Fire crews battled blazes still burning Saturday from wildfires that ravaged parts of Maui as teams with cadaver dogs combed through the rubble in an intensifying search for the missing.
Firefighters were making progress, but three main wildfires that ignited Tuesday and left 80 people dead and thousands of buildings torched were still not extinguished: The Lahaina fire was 85% contained, the Pulehu/Kihei fire 80%, and the Upcountry Maui fire 50% as of late Friday.
Another fire that prompted evacuations in the Kaanapali area of West Maui on Friday evening was 100% contained within a few hours and evacuation orders were canceled, officials said.
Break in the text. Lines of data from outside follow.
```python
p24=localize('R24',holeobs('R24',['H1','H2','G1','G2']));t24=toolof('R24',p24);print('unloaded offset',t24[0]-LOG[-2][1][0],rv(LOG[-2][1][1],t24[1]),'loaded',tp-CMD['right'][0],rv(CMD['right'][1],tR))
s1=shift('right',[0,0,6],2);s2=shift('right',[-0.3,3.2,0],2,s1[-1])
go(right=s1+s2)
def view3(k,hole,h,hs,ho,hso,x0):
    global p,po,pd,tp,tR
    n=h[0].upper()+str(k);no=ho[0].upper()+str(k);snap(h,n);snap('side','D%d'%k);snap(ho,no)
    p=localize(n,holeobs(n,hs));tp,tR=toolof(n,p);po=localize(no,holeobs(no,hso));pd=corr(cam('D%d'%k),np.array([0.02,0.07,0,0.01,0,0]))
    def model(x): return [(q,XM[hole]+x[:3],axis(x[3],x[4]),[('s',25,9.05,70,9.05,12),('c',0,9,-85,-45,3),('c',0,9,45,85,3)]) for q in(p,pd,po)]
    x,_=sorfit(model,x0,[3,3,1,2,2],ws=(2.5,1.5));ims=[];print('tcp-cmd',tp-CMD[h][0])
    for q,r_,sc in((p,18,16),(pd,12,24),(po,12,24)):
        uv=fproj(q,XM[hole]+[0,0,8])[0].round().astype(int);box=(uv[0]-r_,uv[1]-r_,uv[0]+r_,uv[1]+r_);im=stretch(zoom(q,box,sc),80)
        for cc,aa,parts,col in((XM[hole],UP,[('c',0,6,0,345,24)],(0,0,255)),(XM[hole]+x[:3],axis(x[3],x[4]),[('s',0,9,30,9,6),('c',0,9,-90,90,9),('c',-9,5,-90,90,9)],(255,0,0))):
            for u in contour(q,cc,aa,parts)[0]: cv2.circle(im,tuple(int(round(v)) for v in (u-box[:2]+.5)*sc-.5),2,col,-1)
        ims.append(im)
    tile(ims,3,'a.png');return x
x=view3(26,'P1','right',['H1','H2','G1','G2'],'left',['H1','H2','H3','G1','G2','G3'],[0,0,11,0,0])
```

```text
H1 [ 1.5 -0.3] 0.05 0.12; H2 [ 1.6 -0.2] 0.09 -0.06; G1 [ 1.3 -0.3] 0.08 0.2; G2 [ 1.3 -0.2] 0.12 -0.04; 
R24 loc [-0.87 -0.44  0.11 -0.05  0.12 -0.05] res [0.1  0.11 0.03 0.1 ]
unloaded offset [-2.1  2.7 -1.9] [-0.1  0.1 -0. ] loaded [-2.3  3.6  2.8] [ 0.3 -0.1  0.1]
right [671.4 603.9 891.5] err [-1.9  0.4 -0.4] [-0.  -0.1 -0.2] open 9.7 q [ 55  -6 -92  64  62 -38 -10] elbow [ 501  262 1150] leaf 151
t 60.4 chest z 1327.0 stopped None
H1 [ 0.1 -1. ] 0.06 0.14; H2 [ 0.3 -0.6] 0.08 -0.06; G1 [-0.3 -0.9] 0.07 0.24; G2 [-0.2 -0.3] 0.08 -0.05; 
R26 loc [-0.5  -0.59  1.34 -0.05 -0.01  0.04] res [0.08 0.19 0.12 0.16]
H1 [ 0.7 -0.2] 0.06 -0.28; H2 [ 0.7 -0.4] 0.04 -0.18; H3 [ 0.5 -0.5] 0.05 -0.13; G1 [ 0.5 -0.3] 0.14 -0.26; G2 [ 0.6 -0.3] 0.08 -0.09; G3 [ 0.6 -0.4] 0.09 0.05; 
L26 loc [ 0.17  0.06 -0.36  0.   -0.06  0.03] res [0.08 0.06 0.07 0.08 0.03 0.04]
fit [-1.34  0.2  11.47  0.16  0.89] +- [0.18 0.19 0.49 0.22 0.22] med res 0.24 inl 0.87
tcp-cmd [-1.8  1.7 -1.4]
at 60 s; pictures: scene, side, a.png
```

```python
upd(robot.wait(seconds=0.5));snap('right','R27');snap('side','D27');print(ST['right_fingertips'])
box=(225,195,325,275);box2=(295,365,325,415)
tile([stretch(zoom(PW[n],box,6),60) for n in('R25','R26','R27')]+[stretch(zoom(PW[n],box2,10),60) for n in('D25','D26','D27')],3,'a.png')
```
As the sun rose in Kihei on Saturday, the sky was filled with the smell of smoke. On the highway into Lahaina, a historic town decimated by the fires, cars, trucks, and buses laden with supplies ignored signs to keep off the median as they tried to bypass the traffic jam ahead of a road blockade.
Residents who were allowed to return to Lahaina on Friday were met with charred remains, demolished homes and businesses, and a changed landscape, including the loss of dozens of their neighbors. But police on Saturday were once again restricting access into West Maui, warning people to stay out of the area because of hazards, including toxic particles from smoldering areas.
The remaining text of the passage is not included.